養老孟司先生がある講演会の中で、虐めの体験を書いた本を紹介して、
「読んでみると、この中に書いてないことが一つあるのに気がついた」
と言つてゐます。

大体、「在ること」に気づくのは容易でも、「無いこと」に気づくのは難しいものです。先生が「無い」と気づいたのは何か。

花鳥風月

体験談の中に、これが一つも出てこないといふのです。どういふことか。

辛かつた、不幸だつたといふ体験のほぼすべてが、人間関係に絡んでゐる。「あの人にこんなことを言はれた」「あんなことをされた」といふことが体験の100%に近いのです。
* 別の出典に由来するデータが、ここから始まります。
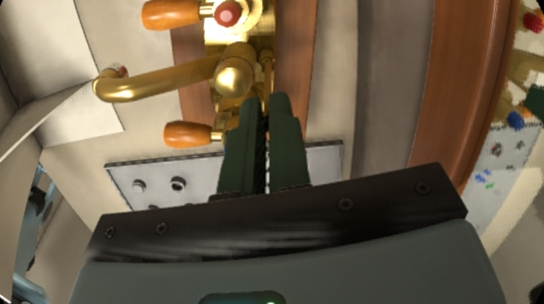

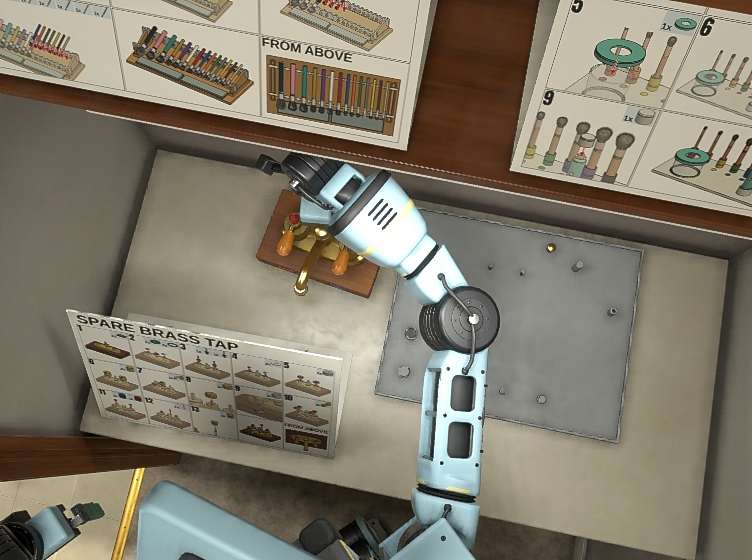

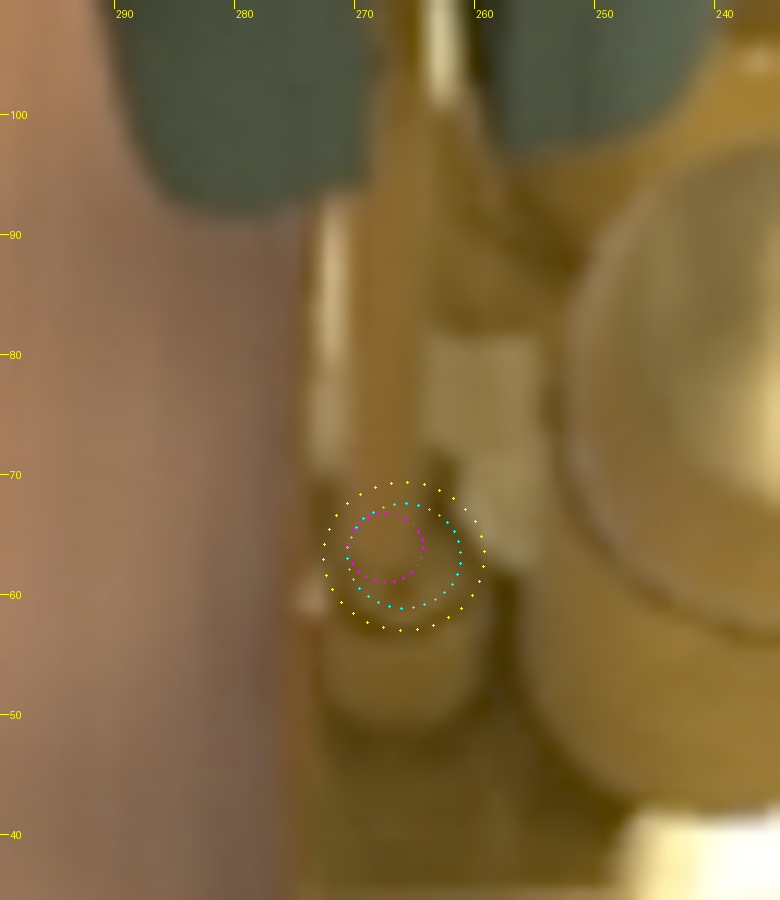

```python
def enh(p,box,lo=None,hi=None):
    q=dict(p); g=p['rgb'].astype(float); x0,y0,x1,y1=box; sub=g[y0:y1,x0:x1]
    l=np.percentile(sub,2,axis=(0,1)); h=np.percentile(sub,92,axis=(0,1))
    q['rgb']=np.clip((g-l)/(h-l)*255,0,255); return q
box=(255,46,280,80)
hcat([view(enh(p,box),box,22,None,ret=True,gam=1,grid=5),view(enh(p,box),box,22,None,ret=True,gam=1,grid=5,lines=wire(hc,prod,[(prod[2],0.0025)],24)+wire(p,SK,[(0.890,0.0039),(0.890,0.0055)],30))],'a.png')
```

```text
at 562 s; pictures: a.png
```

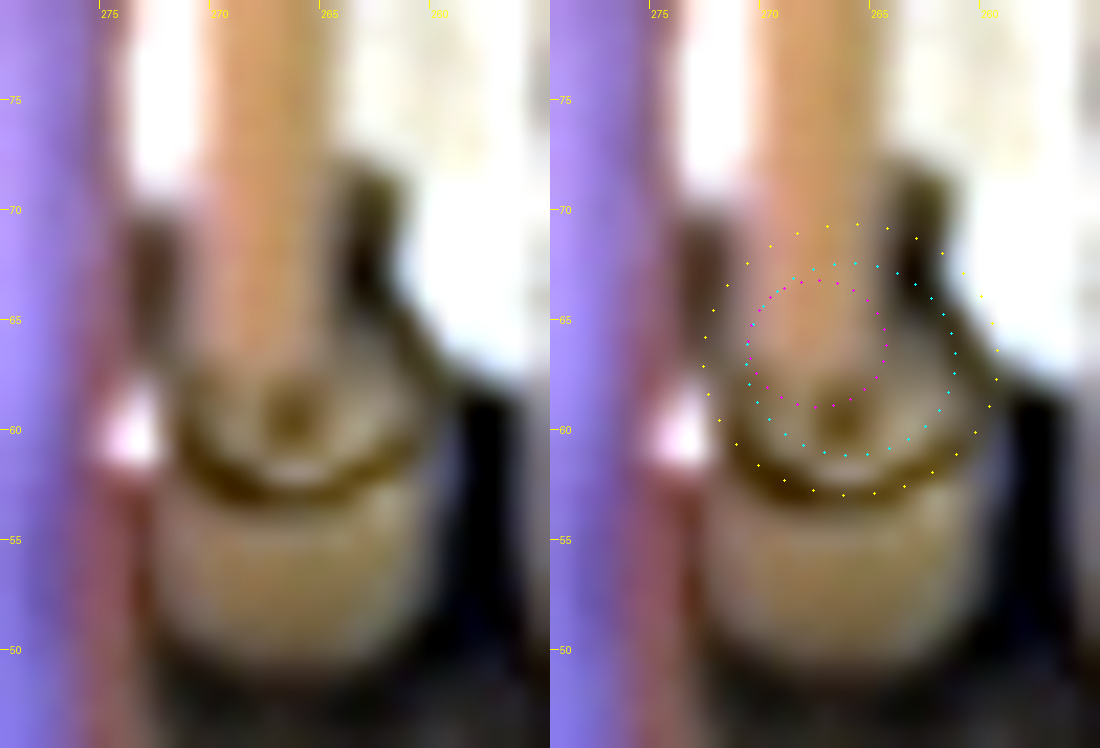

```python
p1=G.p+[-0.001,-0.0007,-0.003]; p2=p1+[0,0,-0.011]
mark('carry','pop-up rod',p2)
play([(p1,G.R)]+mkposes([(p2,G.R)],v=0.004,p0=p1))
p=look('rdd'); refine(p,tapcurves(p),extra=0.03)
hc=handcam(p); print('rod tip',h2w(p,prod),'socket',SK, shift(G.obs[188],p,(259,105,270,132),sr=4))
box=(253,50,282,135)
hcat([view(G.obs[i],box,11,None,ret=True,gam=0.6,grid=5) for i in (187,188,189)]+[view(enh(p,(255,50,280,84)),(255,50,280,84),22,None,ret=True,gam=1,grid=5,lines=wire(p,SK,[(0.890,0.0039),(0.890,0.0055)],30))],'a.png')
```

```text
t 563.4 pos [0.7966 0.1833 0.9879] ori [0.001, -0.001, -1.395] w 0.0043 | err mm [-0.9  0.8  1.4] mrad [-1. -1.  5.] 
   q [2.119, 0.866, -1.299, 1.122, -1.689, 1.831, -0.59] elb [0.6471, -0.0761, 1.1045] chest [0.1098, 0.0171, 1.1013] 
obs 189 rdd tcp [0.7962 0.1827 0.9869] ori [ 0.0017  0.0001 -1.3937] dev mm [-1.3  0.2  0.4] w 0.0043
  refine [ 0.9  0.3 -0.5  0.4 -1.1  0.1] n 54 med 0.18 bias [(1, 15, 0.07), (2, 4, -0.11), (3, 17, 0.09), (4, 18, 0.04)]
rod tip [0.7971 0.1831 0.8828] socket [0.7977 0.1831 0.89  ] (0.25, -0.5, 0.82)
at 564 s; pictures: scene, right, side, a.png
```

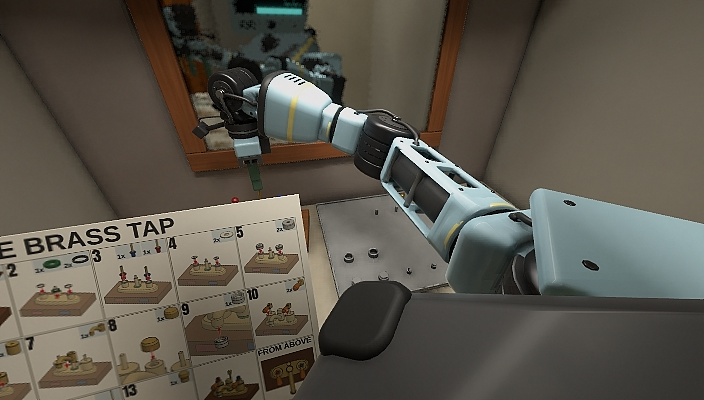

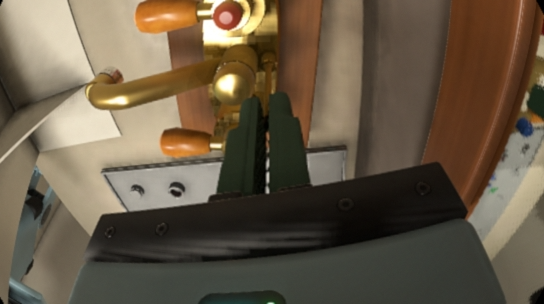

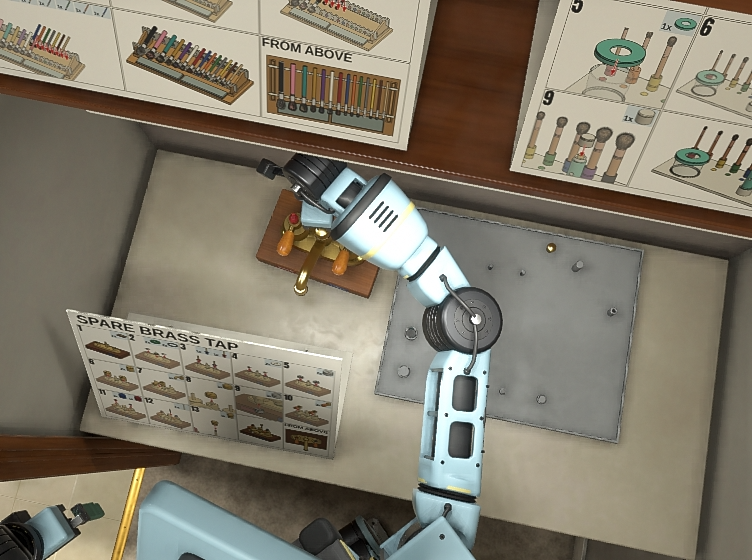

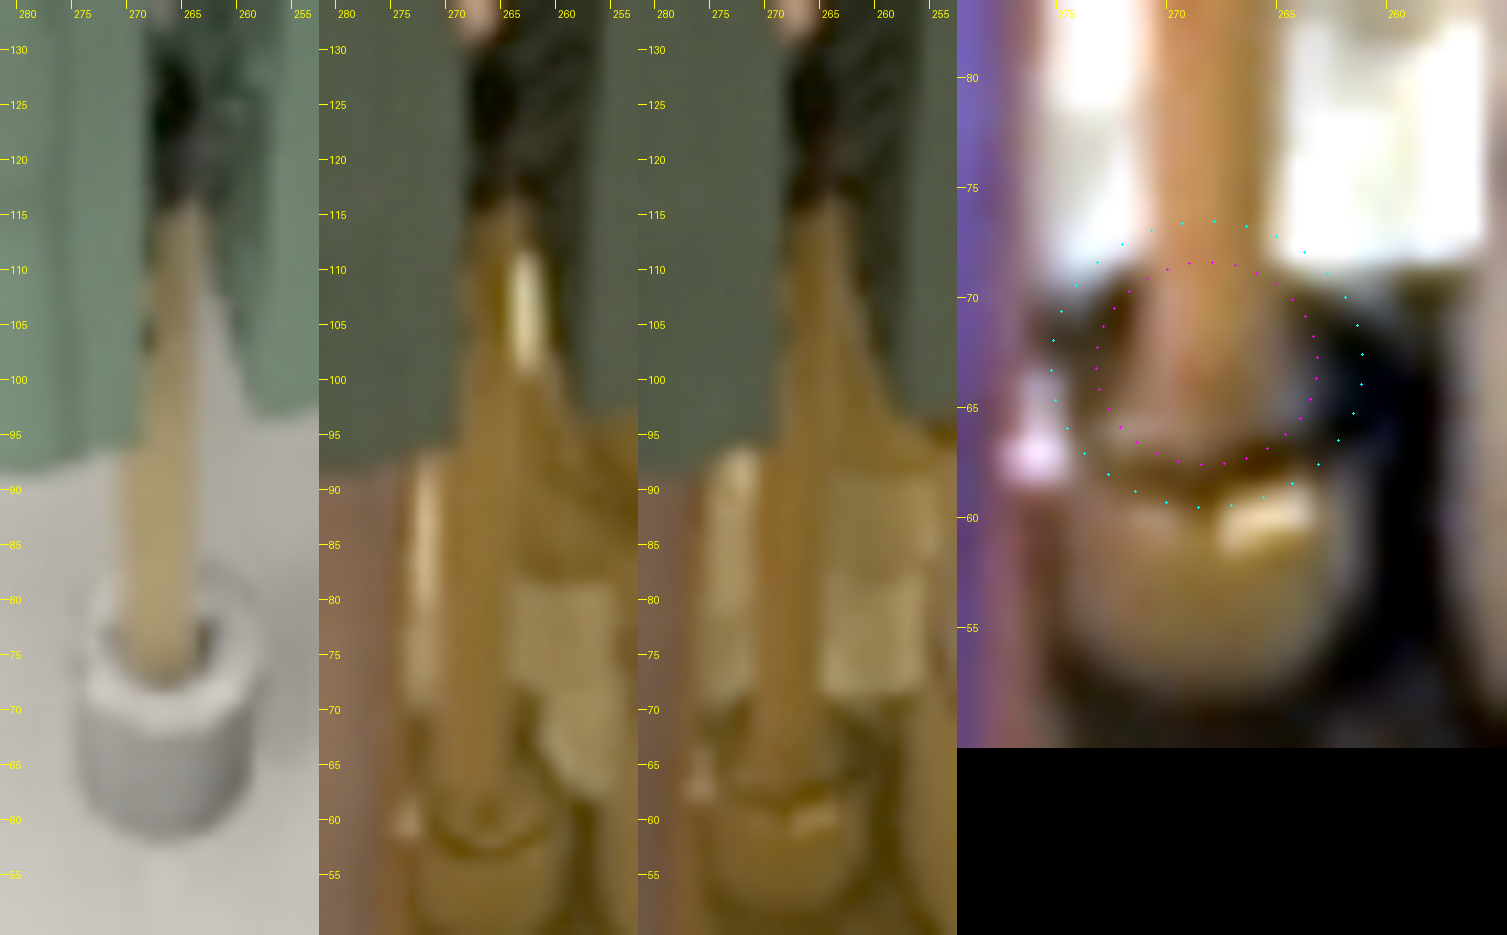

不幸にしろ幸福にしろ、私たちの日常生活の多くは、確かに人間関係と深く関連してゐるでせう。人間関係が良ければ嬉しいことが多いし、人間関係が悪ければきついことが多い。さういふ人間関係と無縁で生きていくことは不可能です。

しかし、養老先生は
「人にだけ頼ると、あぶねーよ」
と言ふ。

バランスを取ることが重要ではないかと言ふのです。「人間関係」と「花鳥風月」のバランスです。なぜそれが重要でせうか。

この2つの違ひは何か。一言で言へば、「人間関係」には思惑があるが、「花鳥風月」にはそれがない。

「人間関係」では、「好き」と言つても、自分の利益のために言ふのかも知れない。言葉と本音が違つてゐるかも知れない。しかし「花鳥風月」にはさういふ心配がないのです。

「花鳥風月」が
「あなたを好きです」
と言つてくれれば、それを疑ふ余地も必要もない。

「花鳥風月」には思惑がない。言ひ換へれば、「嘘」がないといふことです。

ずいぶん昔のことですが、ある日出かけようとしたときに、庭に咲くバラが突然話しかけてきたことがあります。

「わたし、きれいでしよ」
と言ふのです。びつくりしました。

さう言へば、ふだん意識して見てやることがなかつたなと思ひ、しばらくぢつと眺めて、いよいよ出かけようとすると、今度は
「行つてらつしやい」
と見送つてくれる。

家族に言つてもらふのも嬉しいけれど、バラが言つてくれると違ふ感慨があります。「花鳥風月」の良さだなと思ふ。

思惑のない世界に抱かれる。さういふ時間と体験が生活の中に何割か織り込まれる。やはり養老先生の言ふやうなバランスがあるのがいゝなと思ふ。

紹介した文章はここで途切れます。